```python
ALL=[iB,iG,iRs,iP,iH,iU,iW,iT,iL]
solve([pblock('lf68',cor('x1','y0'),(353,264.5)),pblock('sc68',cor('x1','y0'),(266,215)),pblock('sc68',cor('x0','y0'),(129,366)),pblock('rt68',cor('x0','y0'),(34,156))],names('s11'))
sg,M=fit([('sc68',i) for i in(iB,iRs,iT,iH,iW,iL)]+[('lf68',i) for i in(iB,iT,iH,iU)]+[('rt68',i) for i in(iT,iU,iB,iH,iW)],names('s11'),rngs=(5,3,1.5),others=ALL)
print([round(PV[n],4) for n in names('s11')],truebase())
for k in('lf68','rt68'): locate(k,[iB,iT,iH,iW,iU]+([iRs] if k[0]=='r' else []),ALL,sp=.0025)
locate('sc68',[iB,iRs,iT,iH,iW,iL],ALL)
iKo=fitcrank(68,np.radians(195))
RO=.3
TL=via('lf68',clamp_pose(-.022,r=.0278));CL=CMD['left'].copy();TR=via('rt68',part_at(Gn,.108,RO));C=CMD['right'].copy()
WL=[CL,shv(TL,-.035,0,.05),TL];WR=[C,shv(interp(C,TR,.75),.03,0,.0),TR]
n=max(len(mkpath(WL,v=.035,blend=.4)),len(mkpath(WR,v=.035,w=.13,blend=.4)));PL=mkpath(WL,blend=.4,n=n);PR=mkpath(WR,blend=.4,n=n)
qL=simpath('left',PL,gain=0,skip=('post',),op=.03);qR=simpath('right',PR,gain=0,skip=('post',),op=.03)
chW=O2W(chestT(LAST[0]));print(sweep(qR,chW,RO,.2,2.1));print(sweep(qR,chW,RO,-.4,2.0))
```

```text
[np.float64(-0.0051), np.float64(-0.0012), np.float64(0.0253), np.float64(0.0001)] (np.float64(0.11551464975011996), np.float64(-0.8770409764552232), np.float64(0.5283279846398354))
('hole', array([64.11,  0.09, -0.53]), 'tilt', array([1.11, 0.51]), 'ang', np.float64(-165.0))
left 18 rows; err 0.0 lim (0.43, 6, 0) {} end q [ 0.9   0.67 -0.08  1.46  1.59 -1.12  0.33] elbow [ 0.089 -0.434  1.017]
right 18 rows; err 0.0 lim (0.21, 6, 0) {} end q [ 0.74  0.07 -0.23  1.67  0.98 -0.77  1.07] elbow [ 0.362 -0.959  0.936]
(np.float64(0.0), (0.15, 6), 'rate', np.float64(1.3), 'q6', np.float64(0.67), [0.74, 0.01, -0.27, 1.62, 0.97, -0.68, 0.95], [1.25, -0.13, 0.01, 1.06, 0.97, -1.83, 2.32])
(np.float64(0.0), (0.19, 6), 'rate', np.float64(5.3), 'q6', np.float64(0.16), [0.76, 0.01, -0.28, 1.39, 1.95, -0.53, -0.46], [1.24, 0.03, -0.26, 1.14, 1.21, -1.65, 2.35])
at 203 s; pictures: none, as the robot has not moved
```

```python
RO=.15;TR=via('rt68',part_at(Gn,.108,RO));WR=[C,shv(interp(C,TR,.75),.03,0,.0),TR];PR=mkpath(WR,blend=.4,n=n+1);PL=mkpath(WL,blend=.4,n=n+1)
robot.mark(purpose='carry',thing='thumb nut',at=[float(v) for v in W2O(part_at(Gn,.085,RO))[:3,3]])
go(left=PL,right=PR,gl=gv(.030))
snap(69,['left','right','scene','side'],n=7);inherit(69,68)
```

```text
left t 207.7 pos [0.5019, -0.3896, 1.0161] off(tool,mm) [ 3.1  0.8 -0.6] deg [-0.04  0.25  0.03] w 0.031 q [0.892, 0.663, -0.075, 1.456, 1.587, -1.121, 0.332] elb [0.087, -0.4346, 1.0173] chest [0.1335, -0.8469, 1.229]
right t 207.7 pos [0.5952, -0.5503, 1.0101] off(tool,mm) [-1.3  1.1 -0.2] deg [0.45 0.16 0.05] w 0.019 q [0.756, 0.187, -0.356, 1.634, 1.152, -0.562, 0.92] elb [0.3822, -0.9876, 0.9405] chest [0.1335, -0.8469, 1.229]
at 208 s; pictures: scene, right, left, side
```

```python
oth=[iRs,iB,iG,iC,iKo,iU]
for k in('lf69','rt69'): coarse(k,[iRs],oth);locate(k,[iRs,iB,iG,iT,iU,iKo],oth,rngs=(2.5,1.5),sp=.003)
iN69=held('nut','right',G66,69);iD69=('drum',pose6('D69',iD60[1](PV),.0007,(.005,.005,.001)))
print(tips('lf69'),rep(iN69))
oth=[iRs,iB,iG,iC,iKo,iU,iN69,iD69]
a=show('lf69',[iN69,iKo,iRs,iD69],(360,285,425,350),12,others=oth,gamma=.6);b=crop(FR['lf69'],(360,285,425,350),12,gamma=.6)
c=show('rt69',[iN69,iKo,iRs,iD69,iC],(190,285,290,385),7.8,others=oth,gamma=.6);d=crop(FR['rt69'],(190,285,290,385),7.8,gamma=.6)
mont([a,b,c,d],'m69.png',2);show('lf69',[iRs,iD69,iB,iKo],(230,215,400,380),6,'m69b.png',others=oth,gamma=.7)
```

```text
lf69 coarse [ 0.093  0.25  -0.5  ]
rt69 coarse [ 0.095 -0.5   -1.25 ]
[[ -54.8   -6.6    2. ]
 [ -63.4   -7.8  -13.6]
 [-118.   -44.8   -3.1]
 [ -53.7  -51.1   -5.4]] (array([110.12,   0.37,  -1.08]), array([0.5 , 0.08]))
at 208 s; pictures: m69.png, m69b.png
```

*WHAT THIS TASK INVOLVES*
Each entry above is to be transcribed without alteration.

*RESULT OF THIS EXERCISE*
```python
ALL=[iB,iG,iRs,iP,iH,iU,iW,iT,iL]
solve([pblock('lf68',cor('x1','y0'),(353,264.5)),pblock('sc68',cor('x1','y0'),(266,215)),pblock('sc68',cor('x0','y0'),(129,366)),pblock('rt68',cor('x0','y0'),(34,156))],names('s11'))
sg,M=fit([('sc68',i) for i in(iB,iRs,iT,iH,iW,iL)]+[('lf68',i) for i in(iB,iT,iH,iU)]+[('rt68',i) for i in(iT,iU,iB,iH,iW)],names('s11'),rngs=(5,3,1.5),others=ALL)
print([round(PV[n],4) for n in names('s11')],truebase())
for k in('lf68','rt68'): locate(k,[iB,iT,iH,iW,iU]+([iRs] if k[0]=='r' else []),ALL,sp=.0025)
locate('sc68',[iB,iRs,iT,iH,iW,iL],ALL)
iKo=fitcrank(68,np.radians(195))
RO=.3
TL=via('lf68',clamp_pose(-.022,r=.0278));CL=CMD['left'].copy();TR=via('rt68',part_at(Gn,.108,RO));C=CMD['right'].copy()
WL=[CL,shv(TL,-.035,0,.05),TL];WR=[C,shv(interp(C,TR,.75),.03,0,.0),TR]
n=max(len(mkpath(WL,v=.035,blend=.4)),len(mkpath(WR,v=.035,w=.13,blend=.4)));PL=mkpath(WL,blend=.4,n=n);PR=mkpath(WR,blend=.4,n=n)
qL=simpath('left',PL,gain=0,skip=('post',),op=.03);qR=simpath('right',PR,gain=0,skip=('post',),op=.03)
chW=O2W(chestT(LAST[0]));print(sweep(qR,chW,RO,.2,2.1));print(sweep(qR,chW,RO,-.4,2.0))
```

```text
[np.float64(-0.0051), np.float64(-0.0012), np.float64(0.0253), np.float64(0.0001)] (np.float64(0.11551464975011996), np.float64(-0.8770409764552232), np.float64(0.5283279846398354))
('hole', array([64.11,  0.09, -0.53]), 'tilt', array([1.11, 0.51]), 'ang', np.float64(-165.0))
left 18 rows; err 0.0 lim (0.43, 6, 0) {} end q [ 0.9   0.67 -0.08  1.46  1.59 -1.12  0.33] elbow [ 0.089 -0.434  1.017]
right 18 rows; err 0.0 lim (0.21, 6, 0) {} end q [ 0.74  0.07 -0.23  1.67  0.98 -0.77  1.07] elbow [ 0.362 -0.959  0.936]
(np.float64(0.0), (0.15, 6), 'rate', np.float64(1.3), 'q6', np.float64(0.67), [0.74, 0.01, -0.27, 1.62, 0.97, -0.68, 0.95], [1.25, -0.13, 0.01, 1.06, 0.97, -1.83, 2.32])
(np.float64(0.0), (0.19, 6), 'rate', np.float64(5.3), 'q6', np.float64(0.16), [0.76, 0.01, -0.28, 1.39, 1.95, -0.53, -0.46], [1.24, 0.03, -0.26, 1.14, 1.21, -1.65, 2.35])
at 203 s; pictures: none, as the robot has not moved
```

```python
RO=.15;TR=via('rt68',part_at(Gn,.108,RO));WR=[C,shv(interp(C,TR,.75),.03,0,.0),TR];PR=mkpath(WR,blend=.4,n=n+1);PL=mkpath(WL,blend=.4,n=n+1)
robot.mark(purpose='carry',thing='thumb nut',at=[float(v) for v in W2O(part_at(Gn,.085,RO))[:3,3]])
go(left=PL,right=PR,gl=gv(.030))
snap(69,['left','right','scene','side'],n=7);inherit(69,68)
```

```text
left t 207.7 pos [0.5019, -0.3896, 1.0161] off(tool,mm) [ 3.1  0.8 -0.6] deg [-0.04  0.25  0.03] w 0.031 q [0.892, 0.663, -0.075, 1.456, 1.587, -1.121, 0.332] elb [0.087, -0.4346, 1.0173] chest [0.1335, -0.8469, 1.229]
right t 207.7 pos [0.5952, -0.5503, 1.0101] off(tool,mm) [-1.3  1.1 -0.2] deg [0.45 0.16 0.05] w 0.019 q [0.756, 0.187, -0.356, 1.634, 1.152, -0.562, 0.92] elb [0.3822, -0.9876, 0.9405] chest [0.1335, -0.8469, 1.229]
at 208 s; pictures: scene, right, left, side
```

```python
oth=[iRs,iB,iG,iC,iKo,iU]
for k in('lf69','rt69'): coarse(k,[iRs],oth);locate(k,[iRs,iB,iG,iT,iU,iKo],oth,rngs=(2.5,1.5),sp=.003)
iN69=held('nut','right',G66,69);iD69=('drum',pose6('D69',iD60[1](PV),.0007,(.005,.005,.001)))
print(tips('lf69'),rep(iN69))
oth=[iRs,iB,iG,iC,iKo,iU,iN69,iD69]
a=show('lf69',[iN69,iKo,iRs,iD69],(360,285,425,350),12,others=oth,gamma=.6);b=crop(FR['lf69'],(360,285,425,350),12,gamma=.6)
c=show('rt69',[iN69,iKo,iRs,iD69,iC],(190,285,290,385),7.8,others=oth,gamma=.6);d=crop(FR['rt69'],(190,285,290,385),7.8,gamma=.6)
mont([a,b,c,d],'m69.png',2);show('lf69',[iRs,iD69,iB,iKo],(230,215,400,380),6,'m69b.png',others=oth,gamma=.7)
```

```text
lf69 coarse [ 0.093  0.25  -0.5  ]
rt69 coarse [ 0.095 -0.5   -1.25 ]
[[ -54.8   -6.6    2. ]
 [ -63.4   -7.8  -13.6]
 [-118.   -44.8   -3.1]
 [ -53.7  -51.1   -5.4]] (array([110.12,   0.37,  -1.08]), array([0.5 , 0.08]))
at 208 s; pictures: m69.png, m69b.png
```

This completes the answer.